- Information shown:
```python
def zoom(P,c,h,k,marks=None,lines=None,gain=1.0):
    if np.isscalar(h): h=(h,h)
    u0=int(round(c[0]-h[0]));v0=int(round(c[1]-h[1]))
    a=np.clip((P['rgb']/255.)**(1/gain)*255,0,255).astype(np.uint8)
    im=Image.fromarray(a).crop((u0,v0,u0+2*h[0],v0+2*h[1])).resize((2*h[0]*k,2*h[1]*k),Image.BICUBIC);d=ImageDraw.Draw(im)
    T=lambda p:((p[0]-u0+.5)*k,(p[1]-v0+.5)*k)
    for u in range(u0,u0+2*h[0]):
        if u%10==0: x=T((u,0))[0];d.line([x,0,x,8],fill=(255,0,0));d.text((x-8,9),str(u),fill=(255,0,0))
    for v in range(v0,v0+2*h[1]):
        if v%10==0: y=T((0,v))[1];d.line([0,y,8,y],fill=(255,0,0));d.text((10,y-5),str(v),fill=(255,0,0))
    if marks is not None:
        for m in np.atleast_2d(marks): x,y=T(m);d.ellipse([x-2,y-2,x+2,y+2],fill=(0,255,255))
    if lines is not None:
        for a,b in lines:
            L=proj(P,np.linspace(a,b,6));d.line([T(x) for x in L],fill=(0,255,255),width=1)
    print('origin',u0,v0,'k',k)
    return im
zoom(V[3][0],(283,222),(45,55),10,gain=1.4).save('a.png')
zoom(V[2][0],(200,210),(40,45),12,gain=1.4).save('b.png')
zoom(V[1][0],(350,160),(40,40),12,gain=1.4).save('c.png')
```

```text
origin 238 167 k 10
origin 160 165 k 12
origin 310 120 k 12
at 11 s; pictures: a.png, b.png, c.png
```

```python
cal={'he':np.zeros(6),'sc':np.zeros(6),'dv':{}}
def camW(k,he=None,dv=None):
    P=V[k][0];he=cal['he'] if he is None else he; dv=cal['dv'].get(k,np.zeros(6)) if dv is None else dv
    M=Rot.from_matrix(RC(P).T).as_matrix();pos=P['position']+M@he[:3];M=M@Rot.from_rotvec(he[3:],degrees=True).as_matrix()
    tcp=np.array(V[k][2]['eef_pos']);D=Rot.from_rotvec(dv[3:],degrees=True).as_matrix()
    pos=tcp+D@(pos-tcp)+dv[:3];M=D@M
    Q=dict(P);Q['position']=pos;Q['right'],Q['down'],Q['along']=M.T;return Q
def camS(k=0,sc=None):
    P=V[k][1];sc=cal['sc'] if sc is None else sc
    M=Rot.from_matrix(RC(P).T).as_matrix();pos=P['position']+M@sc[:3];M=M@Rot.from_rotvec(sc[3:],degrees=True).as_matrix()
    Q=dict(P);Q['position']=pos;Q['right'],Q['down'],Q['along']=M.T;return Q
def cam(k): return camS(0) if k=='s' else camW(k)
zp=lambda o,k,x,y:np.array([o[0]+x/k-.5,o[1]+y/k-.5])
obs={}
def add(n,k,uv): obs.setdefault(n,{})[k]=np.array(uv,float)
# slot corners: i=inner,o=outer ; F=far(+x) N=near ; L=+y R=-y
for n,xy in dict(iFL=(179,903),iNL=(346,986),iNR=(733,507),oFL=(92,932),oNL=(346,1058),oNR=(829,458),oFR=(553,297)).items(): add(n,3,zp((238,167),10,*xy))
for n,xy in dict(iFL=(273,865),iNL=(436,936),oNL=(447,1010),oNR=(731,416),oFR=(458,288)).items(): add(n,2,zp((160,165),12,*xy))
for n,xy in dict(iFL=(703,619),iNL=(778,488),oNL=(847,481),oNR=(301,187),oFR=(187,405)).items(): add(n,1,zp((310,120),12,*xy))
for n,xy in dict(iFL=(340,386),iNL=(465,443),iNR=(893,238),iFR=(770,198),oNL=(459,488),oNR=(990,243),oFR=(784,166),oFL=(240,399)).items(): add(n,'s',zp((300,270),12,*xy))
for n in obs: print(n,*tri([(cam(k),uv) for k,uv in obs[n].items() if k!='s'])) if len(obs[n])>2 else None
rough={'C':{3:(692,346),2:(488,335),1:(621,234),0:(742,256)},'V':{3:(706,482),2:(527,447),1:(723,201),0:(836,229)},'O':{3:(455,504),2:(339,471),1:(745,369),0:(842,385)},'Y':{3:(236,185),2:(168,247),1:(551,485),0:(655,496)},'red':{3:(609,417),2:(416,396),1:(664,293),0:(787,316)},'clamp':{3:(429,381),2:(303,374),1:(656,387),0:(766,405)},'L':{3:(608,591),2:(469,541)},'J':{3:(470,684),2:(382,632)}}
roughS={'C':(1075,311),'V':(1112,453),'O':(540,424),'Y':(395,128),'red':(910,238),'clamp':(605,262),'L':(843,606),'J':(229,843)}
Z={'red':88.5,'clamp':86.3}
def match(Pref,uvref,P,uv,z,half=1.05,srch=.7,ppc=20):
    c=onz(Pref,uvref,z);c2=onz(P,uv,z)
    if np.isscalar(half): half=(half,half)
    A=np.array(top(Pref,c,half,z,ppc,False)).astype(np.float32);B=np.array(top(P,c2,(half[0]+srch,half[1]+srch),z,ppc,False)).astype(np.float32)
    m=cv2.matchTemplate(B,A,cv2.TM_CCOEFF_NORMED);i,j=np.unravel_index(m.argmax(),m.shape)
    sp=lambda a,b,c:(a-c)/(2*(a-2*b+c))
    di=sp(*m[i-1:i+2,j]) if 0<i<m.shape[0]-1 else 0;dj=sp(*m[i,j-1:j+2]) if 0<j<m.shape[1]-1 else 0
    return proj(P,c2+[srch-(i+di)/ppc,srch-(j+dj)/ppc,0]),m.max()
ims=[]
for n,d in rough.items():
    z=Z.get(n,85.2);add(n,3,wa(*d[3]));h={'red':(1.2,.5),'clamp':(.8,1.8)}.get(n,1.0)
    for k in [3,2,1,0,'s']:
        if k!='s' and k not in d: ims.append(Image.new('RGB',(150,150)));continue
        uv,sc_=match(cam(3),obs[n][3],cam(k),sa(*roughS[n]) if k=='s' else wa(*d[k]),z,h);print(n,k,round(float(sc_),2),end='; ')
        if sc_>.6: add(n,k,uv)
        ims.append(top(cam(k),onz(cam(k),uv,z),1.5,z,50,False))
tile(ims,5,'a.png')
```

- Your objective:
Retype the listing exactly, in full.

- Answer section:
```python
def zoom(P,c,h,k,marks=None,lines=None,gain=1.0):
    if np.isscalar(h): h=(h,h)
    u0=int(round(c[0]-h[0]));v0=int(round(c[1]-h[1]))
    a=np.clip((P['rgb']/255.)**(1/gain)*255,0,255).astype(np.uint8)
    im=Image.fromarray(a).crop((u0,v0,u0+2*h[0],v0+2*h[1])).resize((2*h[0]*k,2*h[1]*k),Image.BICUBIC);d=ImageDraw.Draw(im)
    T=lambda p:((p[0]-u0+.5)*k,(p[1]-v0+.5)*k)
    for u in range(u0,u0+2*h[0]):
        if u%10==0: x=T((u,0))[0];d.line([x,0,x,8],fill=(255,0,0));d.text((x-8,9),str(u),fill=(255,0,0))
    for v in range(v0,v0+2*h[1]):
        if v%10==0: y=T((0,v))[1];d.line([0,y,8,y],fill=(255,0,0));d.text((10,y-5),str(v),fill=(255,0,0))
    if marks is not None:
        for m in np.atleast_2d(marks): x,y=T(m);d.ellipse([x-2,y-2,x+2,y+2],fill=(0,255,255))
    if lines is not None:
        for a,b in lines:
            L=proj(P,np.linspace(a,b,6));d.line([T(x) for x in L],fill=(0,255,255),width=1)
    print('origin',u0,v0,'k',k)
    return im
zoom(V[3][0],(283,222),(45,55),10,gain=1.4).save('a.png')
zoom(V[2][0],(200,210),(40,45),12,gain=1.4).save('b.png')
zoom(V[1][0],(350,160),(40,40),12,gain=1.4).save('c.png')
```

```text
origin 238 167 k 10
origin 160 165 k 12
origin 310 120 k 12
at 11 s; pictures: a.png, b.png, c.png
```

```python
cal={'he':np.zeros(6),'sc':np.zeros(6),'dv':{}}
def camW(k,he=None,dv=None):
    P=V[k][0];he=cal['he'] if he is None else he; dv=cal['dv'].get(k,np.zeros(6)) if dv is None else dv
    M=Rot.from_matrix(RC(P).T).as_matrix();pos=P['position']+M@he[:3];M=M@Rot.from_rotvec(he[3:],degrees=True).as_matrix()
    tcp=np.array(V[k][2]['eef_pos']);D=Rot.from_rotvec(dv[3:],degrees=True).as_matrix()
    pos=tcp+D@(pos-tcp)+dv[:3];M=D@M
    Q=dict(P);Q['position']=pos;Q['right'],Q['down'],Q['along']=M.T;return Q
def camS(k=0,sc=None):
    P=V[k][1];sc=cal['sc'] if sc is None else sc
    M=Rot.from_matrix(RC(P).T).as_matrix();pos=P['position']+M@sc[:3];M=M@Rot.from_rotvec(sc[3:],degrees=True).as_matrix()
    Q=dict(P);Q['position']=pos;Q['right'],Q['down'],Q['along']=M.T;return Q
def cam(k): return camS(0) if k=='s' else camW(k)
zp=lambda o,k,x,y:np.array([o[0]+x/k-.5,o[1]+y/k-.5])
obs={}
def add(n,k,uv): obs.setdefault(n,{})[k]=np.array(uv,float)
# slot corners: i=inner,o=outer ; F=far(+x) N=near ; L=+y R=-y
for n,xy in dict(iFL=(179,903),iNL=(346,986),iNR=(733,507),oFL=(92,932),oNL=(346,1058),oNR=(829,458),oFR=(553,297)).items(): add(n,3,zp((238,167),10,*xy))
for n,xy in dict(iFL=(273,865),iNL=(436,936),oNL=(447,1010),oNR=(731,416),oFR=(458,288)).items(): add(n,2,zp((160,165),12,*xy))
for n,xy in dict(iFL=(703,619),iNL=(778,488),oNL=(847,481),oNR=(301,187),oFR=(187,405)).items(): add(n,1,zp((310,120),12,*xy))
for n,xy in dict(iFL=(340,386),iNL=(465,443),iNR=(893,238),iFR=(770,198),oNL=(459,488),oNR=(990,243),oFR=(784,166),oFL=(240,399)).items(): add(n,'s',zp((300,270),12,*xy))
for n in obs: print(n,*tri([(cam(k),uv) for k,uv in obs[n].items() if k!='s'])) if len(obs[n])>2 else None
rough={'C':{3:(692,346),2:(488,335),1:(621,234),0:(742,256)},'V':{3:(706,482),2:(527,447),1:(723,201),0:(836,229)},'O':{3:(455,504),2:(339,471),1:(745,369),0:(842,385)},'Y':{3:(236,185),2:(168,247),1:(551,485),0:(655,496)},'red':{3:(609,417),2:(416,396),1:(664,293),0:(787,316)},'clamp':{3:(429,381),2:(303,374),1:(656,387),0:(766,405)},'L':{3:(608,591),2:(469,541)},'J':{3:(470,684),2:(382,632)}}
roughS={'C':(1075,311),'V':(1112,453),'O':(540,424),'Y':(395,128),'red':(910,238),'clamp':(605,262),'L':(843,606),'J':(229,843)}
Z={'red':88.5,'clamp':86.3}
def match(Pref,uvref,P,uv,z,half=1.05,srch=.7,ppc=20):
    c=onz(Pref,uvref,z);c2=onz(P,uv,z)
    if np.isscalar(half): half=(half,half)
    A=np.array(top(Pref,c,half,z,ppc,False)).astype(np.float32);B=np.array(top(P,c2,(half[0]+srch,half[1]+srch),z,ppc,False)).astype(np.float32)
    m=cv2.matchTemplate(B,A,cv2.TM_CCOEFF_NORMED);i,j=np.unravel_index(m.argmax(),m.shape)
    sp=lambda a,b,c:(a-c)/(2*(a-2*b+c))
    di=sp(*m[i-1:i+2,j]) if 0<i<m.shape[0]-1 else 0;dj=sp(*m[i,j-1:j+2]) if 0<j<m.shape[1]-1 else 0
    return proj(P,c2+[srch-(i+di)/ppc,srch-(j+dj)/ppc,0]),m.max()
ims=[]
for n,d in rough.items():
    z=Z.get(n,85.2);add(n,3,wa(*d[3]));h={'red':(1.2,.5),'clamp':(.8,1.8)}.get(n,1.0)
    for k in [3,2,1,0,'s']:
        if k!='s' and k not in d: ims.append(Image.new('RGB',(150,150)));continue
        uv,sc_=match(cam(3),obs[n][3],cam(k),sa(*roughS[n]) if k=='s' else wa(*d[k]),z,h);print(n,k,round(float(sc_),2),end='; ')
        if sc_>.6: add(n,k,uv)
        ims.append(top(cam(k),onz(cam(k),uv,z),1.5,z,50,False))
tile(ims,5,'a.png')
```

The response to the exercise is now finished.